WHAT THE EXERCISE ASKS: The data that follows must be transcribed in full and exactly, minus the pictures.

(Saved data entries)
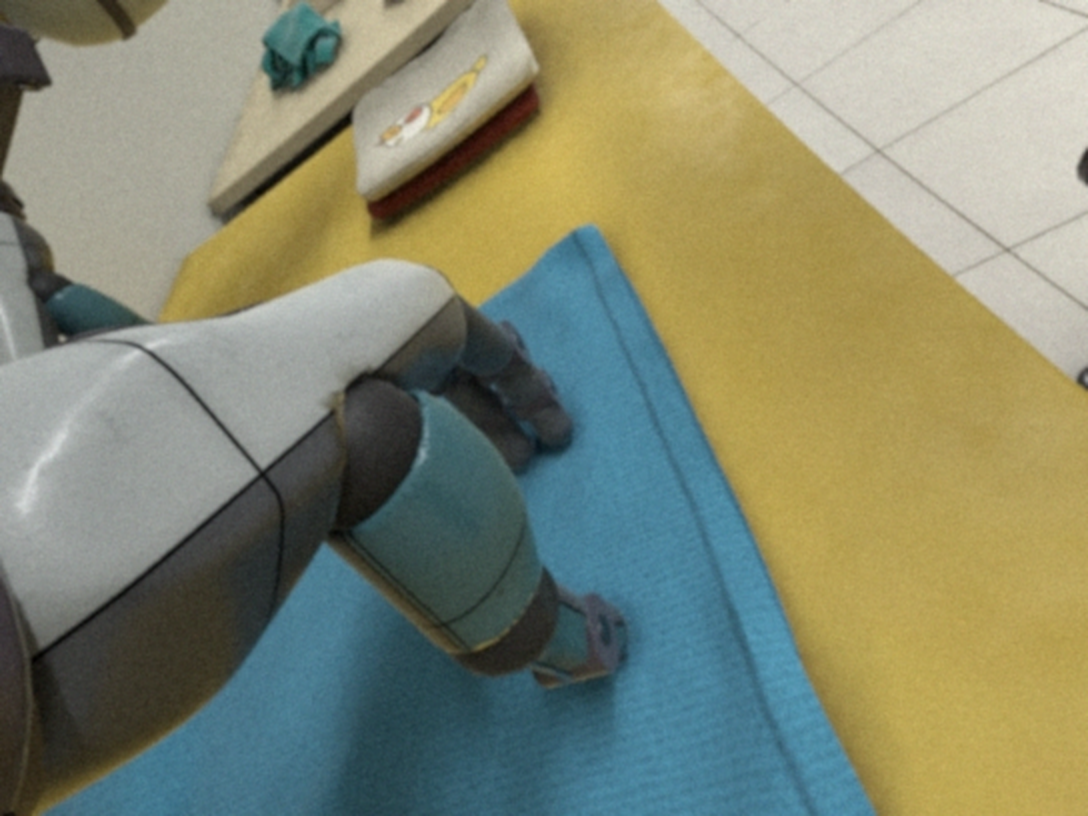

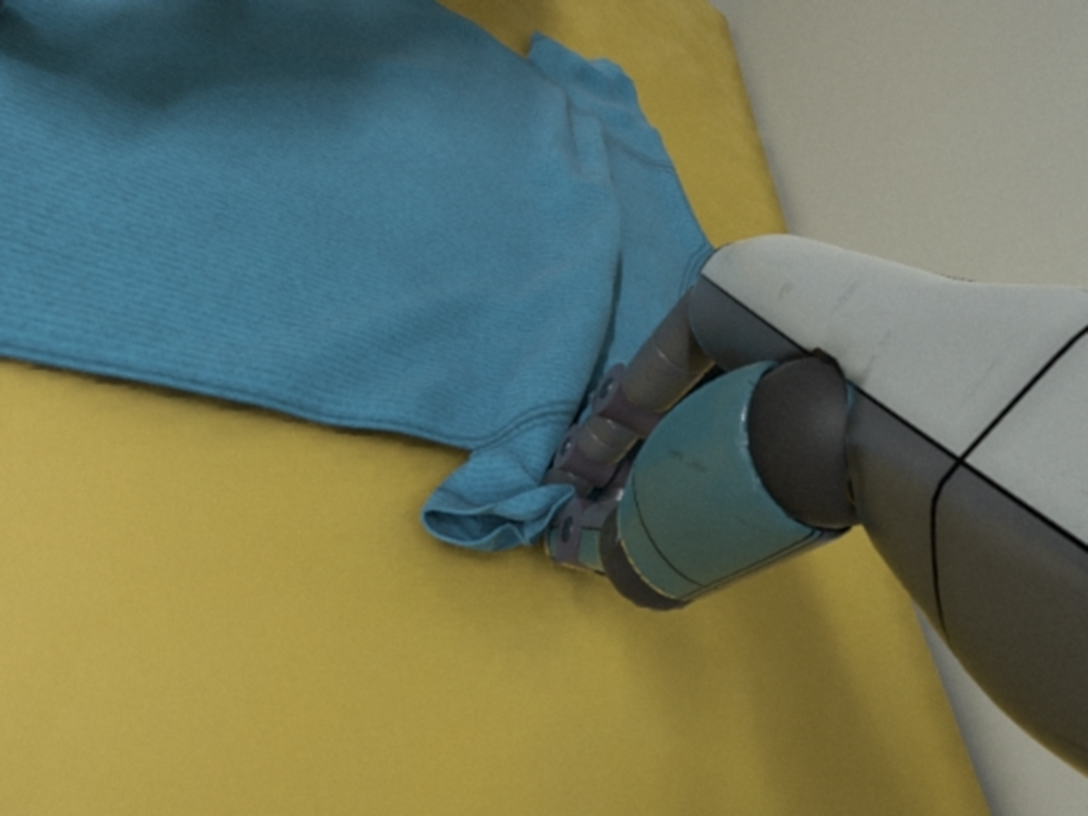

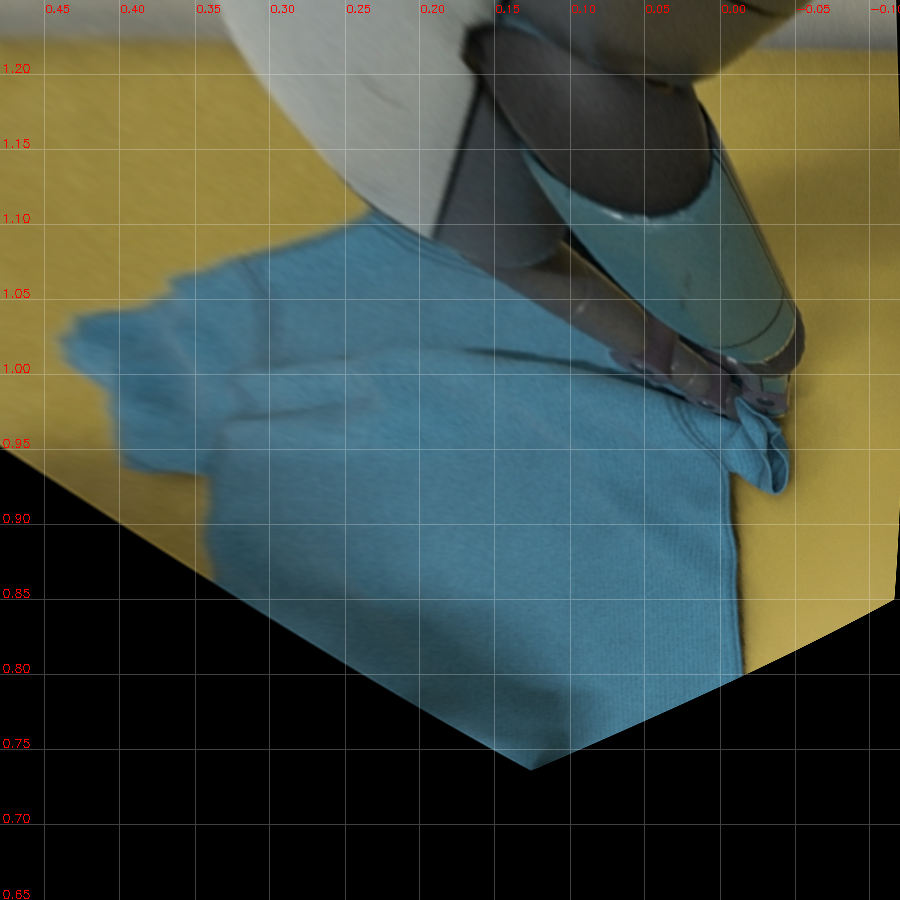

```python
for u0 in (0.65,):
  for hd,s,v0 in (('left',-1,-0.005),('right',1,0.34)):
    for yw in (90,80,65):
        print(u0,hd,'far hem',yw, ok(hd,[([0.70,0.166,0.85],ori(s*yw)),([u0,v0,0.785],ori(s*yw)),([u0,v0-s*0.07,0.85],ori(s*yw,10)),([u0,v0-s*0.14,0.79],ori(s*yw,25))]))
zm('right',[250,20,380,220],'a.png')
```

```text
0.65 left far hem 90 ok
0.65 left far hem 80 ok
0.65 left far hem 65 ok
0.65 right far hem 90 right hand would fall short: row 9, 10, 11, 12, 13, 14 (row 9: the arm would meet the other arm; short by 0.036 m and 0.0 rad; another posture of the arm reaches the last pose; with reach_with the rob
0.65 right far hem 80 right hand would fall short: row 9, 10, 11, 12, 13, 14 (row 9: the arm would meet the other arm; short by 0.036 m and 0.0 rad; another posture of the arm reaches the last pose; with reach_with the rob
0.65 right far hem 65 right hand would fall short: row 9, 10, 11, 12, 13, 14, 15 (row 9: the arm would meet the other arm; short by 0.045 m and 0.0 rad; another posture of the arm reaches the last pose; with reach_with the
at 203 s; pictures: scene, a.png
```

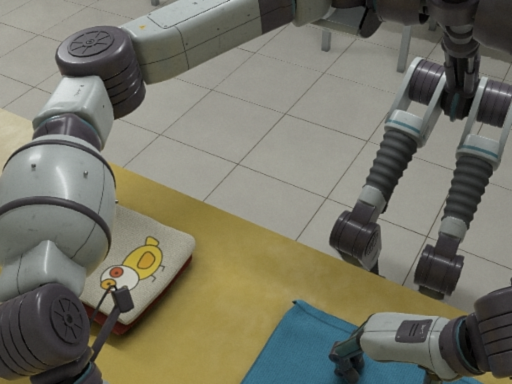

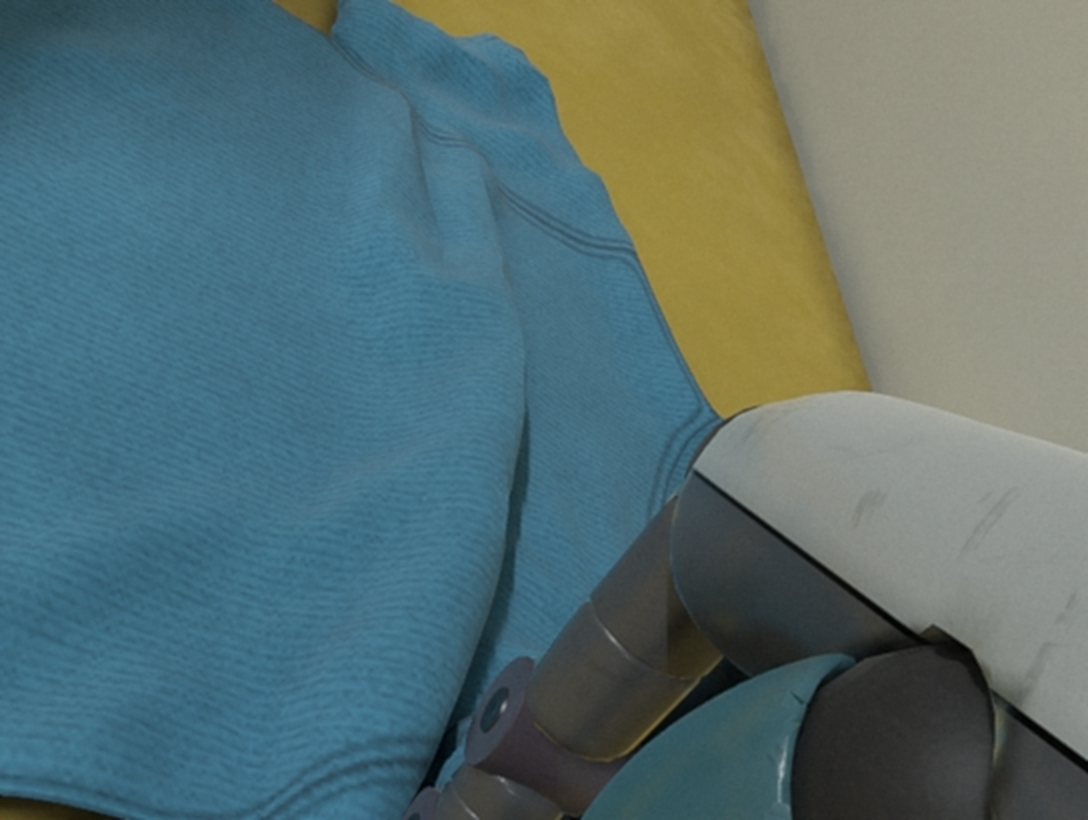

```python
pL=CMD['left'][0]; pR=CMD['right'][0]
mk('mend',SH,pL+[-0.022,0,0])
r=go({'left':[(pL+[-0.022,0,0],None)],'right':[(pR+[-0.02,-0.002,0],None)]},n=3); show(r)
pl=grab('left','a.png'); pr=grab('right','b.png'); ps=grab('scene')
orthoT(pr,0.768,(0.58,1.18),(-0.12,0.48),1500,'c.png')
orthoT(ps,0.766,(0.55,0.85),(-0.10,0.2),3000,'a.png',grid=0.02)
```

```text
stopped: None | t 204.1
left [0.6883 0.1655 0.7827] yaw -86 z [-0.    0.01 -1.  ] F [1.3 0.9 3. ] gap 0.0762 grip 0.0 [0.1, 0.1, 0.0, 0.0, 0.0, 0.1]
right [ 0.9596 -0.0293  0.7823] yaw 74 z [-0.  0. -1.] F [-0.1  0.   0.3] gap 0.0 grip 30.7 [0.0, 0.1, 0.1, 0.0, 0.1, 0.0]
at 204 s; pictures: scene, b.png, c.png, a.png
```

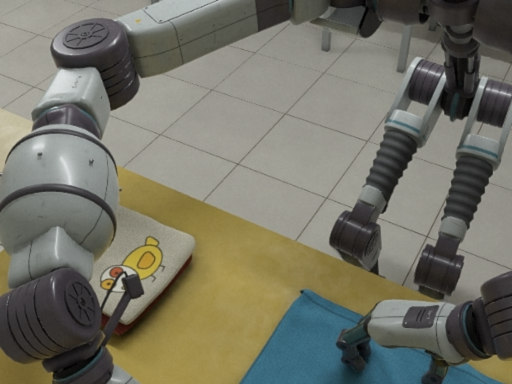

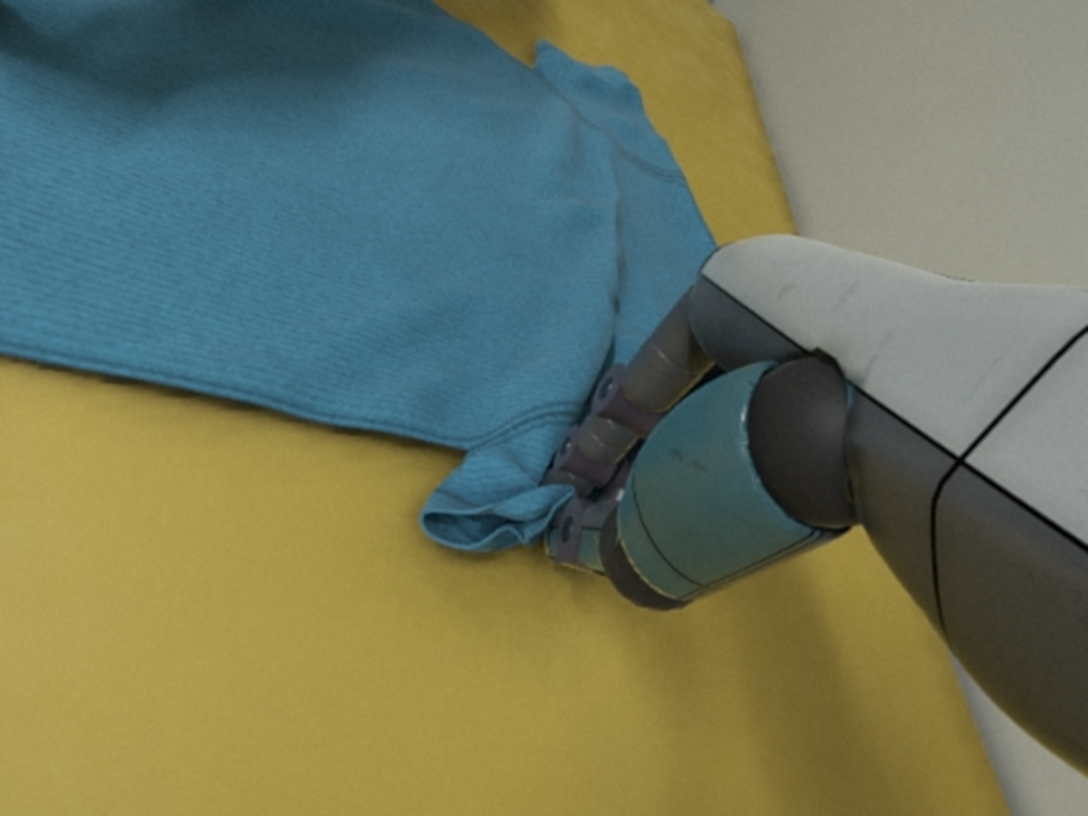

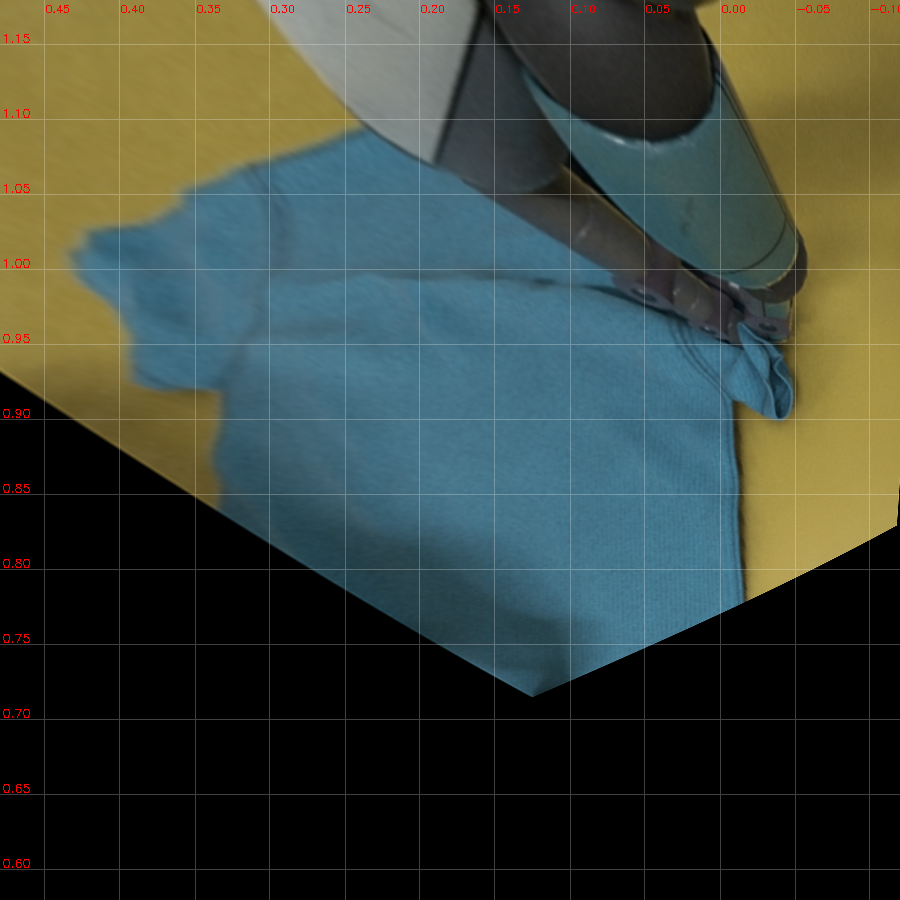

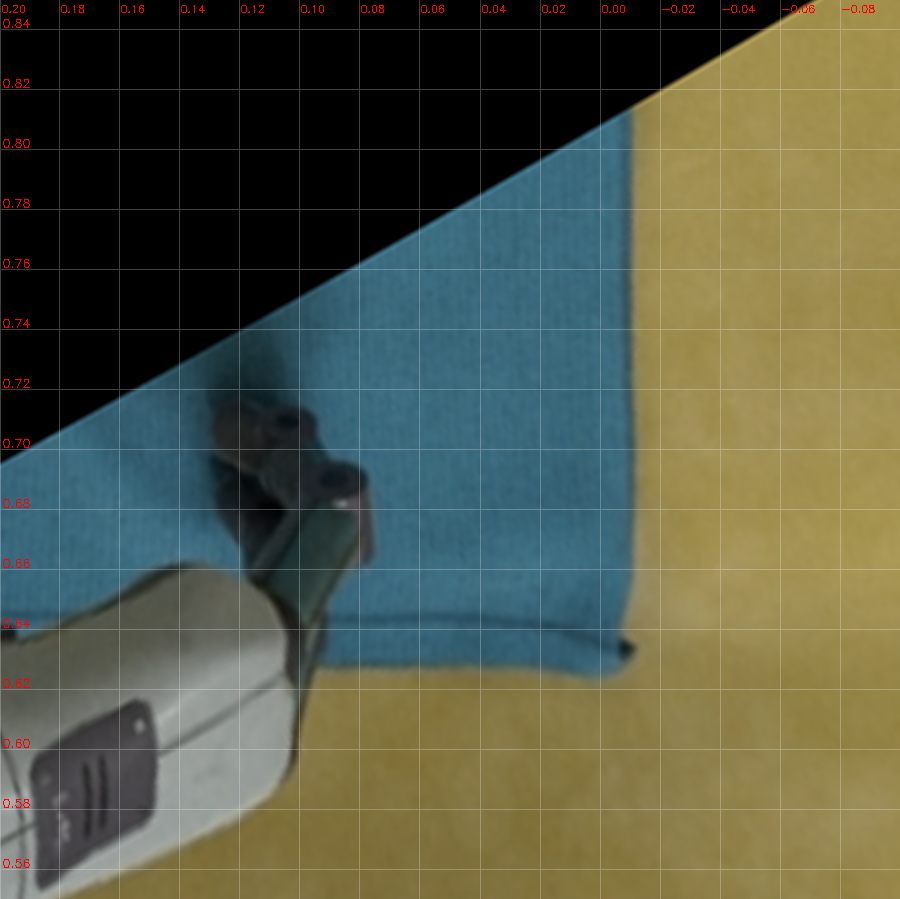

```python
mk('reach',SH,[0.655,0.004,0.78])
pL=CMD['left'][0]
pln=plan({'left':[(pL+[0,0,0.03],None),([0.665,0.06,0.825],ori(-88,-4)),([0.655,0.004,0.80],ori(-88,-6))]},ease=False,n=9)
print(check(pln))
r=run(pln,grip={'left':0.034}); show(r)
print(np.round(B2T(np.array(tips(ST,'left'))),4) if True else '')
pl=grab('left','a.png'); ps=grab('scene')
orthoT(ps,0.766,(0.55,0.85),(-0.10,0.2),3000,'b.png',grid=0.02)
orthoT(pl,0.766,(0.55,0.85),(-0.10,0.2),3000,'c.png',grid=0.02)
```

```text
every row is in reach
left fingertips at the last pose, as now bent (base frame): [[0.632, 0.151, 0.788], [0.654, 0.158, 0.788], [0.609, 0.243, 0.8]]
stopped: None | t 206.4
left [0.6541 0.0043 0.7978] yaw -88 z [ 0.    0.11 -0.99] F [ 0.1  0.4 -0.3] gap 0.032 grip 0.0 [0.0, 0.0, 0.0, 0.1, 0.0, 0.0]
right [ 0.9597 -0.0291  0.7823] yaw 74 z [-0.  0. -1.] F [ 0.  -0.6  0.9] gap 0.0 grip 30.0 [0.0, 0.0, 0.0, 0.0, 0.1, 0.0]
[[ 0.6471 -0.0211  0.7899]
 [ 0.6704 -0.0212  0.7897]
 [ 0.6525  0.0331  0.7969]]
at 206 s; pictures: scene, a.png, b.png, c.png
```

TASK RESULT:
```python
for u0 in (0.65,):
  for hd,s,v0 in (('left',-1,-0.005),('right',1,0.34)):
    for yw in (90,80,65):
        print(u0,hd,'far hem',yw, ok(hd,[([0.70,0.166,0.85],ori(s*yw)),([u0,v0,0.785],ori(s*yw)),([u0,v0-s*0.07,0.85],ori(s*yw,10)),([u0,v0-s*0.14,0.79],ori(s*yw,25))]))
zm('right',[250,20,380,220],'a.png')
```

```text
0.65 left far hem 90 ok
0.65 left far hem 80 ok
0.65 left far hem 65 ok
0.65 right far hem 90 right hand would fall short: row 9, 10, 11, 12, 13, 14 (row 9: the arm would meet the other arm; short by 0.036 m and 0.0 rad; another posture of the arm reaches the last pose; with reach_with the rob
0.65 right far hem 80 right hand would fall short: row 9, 10, 11, 12, 13, 14 (row 9: the arm would meet the other arm; short by 0.036 m and 0.0 rad; another posture of the arm reaches the last pose; with reach_with the rob
0.65 right far hem 65 right hand would fall short: row 9, 10, 11, 12, 13, 14, 15 (row 9: the arm would meet the other arm; short by 0.045 m and 0.0 rad; another posture of the arm reaches the last pose; with reach_with the
at 203 s; pictures: scene, a.png
```



```python
pL=CMD['left'][0]; pR=CMD['right'][0]
mk('mend',SH,pL+[-0.022,0,0])
r=go({'left':[(pL+[-0.022,0,0],None)],'right':[(pR+[-0.02,-0.002,0],None)]},n=3); show(r)
pl=grab('left','a.png'); pr=grab('right','b.png'); ps=grab('scene')
orthoT(pr,0.768,(0.58,1.18),(-0.12,0.48),1500,'c.png')
orthoT(ps,0.766,(0.55,0.85),(-0.10,0.2),3000,'a.png',grid=0.02)
```

```text
stopped: None | t 204.1
left [0.6883 0.1655 0.7827] yaw -86 z [-0.    0.01 -1.  ] F [1.3 0.9 3. ] gap 0.0762 grip 0.0 [0.1, 0.1, 0.0, 0.0, 0.0, 0.1]
right [ 0.9596 -0.0293  0.7823] yaw 74 z [-0.  0. -1.] F [-0.1  0.   0.3] gap 0.0 grip 30.7 [0.0, 0.1, 0.1, 0.0, 0.1, 0.0]
at 204 s; pictures: scene, b.png, c.png, a.png
```





```python
mk('reach',SH,[0.655,0.004,0.78])
pL=CMD['left'][0]
pln=plan({'left':[(pL+[0,0,0.03],None),([0.665,0.06,0.825],ori(-88,-4)),([0.655,0.004,0.80],ori(-88,-6))]},ease=False,n=9)
print(check(pln))
r=run(pln,grip={'left':0.034}); show(r)
print(np.round(B2T(np.array(tips(ST,'left'))),4) if True else '')
pl=grab('left','a.png'); ps=grab('scene')
orthoT(ps,0.766,(0.55,0.85),(-0.10,0.2),3000,'b.png',grid=0.02)
orthoT(pl,0.766,(0.55,0.85),(-0.10,0.2),3000,'c.png',grid=0.02)
```

```text
every row is in reach
left fingertips at the last pose, as now bent (base frame): [[0.632, 0.151, 0.788], [0.654, 0.158, 0.788], [0.609, 0.243, 0.8]]
stopped: None | t 206.4
left [0.6541 0.0043 0.7978] yaw -88 z [ 0.    0.11 -0.99] F [ 0.1  0.4 -0.3] gap 0.032 grip 0.0 [0.0, 0.0, 0.0, 0.1, 0.0, 0.0]
right [ 0.9597 -0.0291  0.7823] yaw 74 z [-0.  0. -1.] F [ 0.  -0.6  0.9] gap 0.0 grip 30.0 [0.0, 0.0, 0.0, 0.0, 0.1, 0.0]
[[ 0.6471 -0.0211  0.7899]
 [ 0.6704 -0.0212  0.7897]
 [ 0.6525  0.0331  0.7969]]
at 206 s; pictures: scene, a.png, b.png, c.png
```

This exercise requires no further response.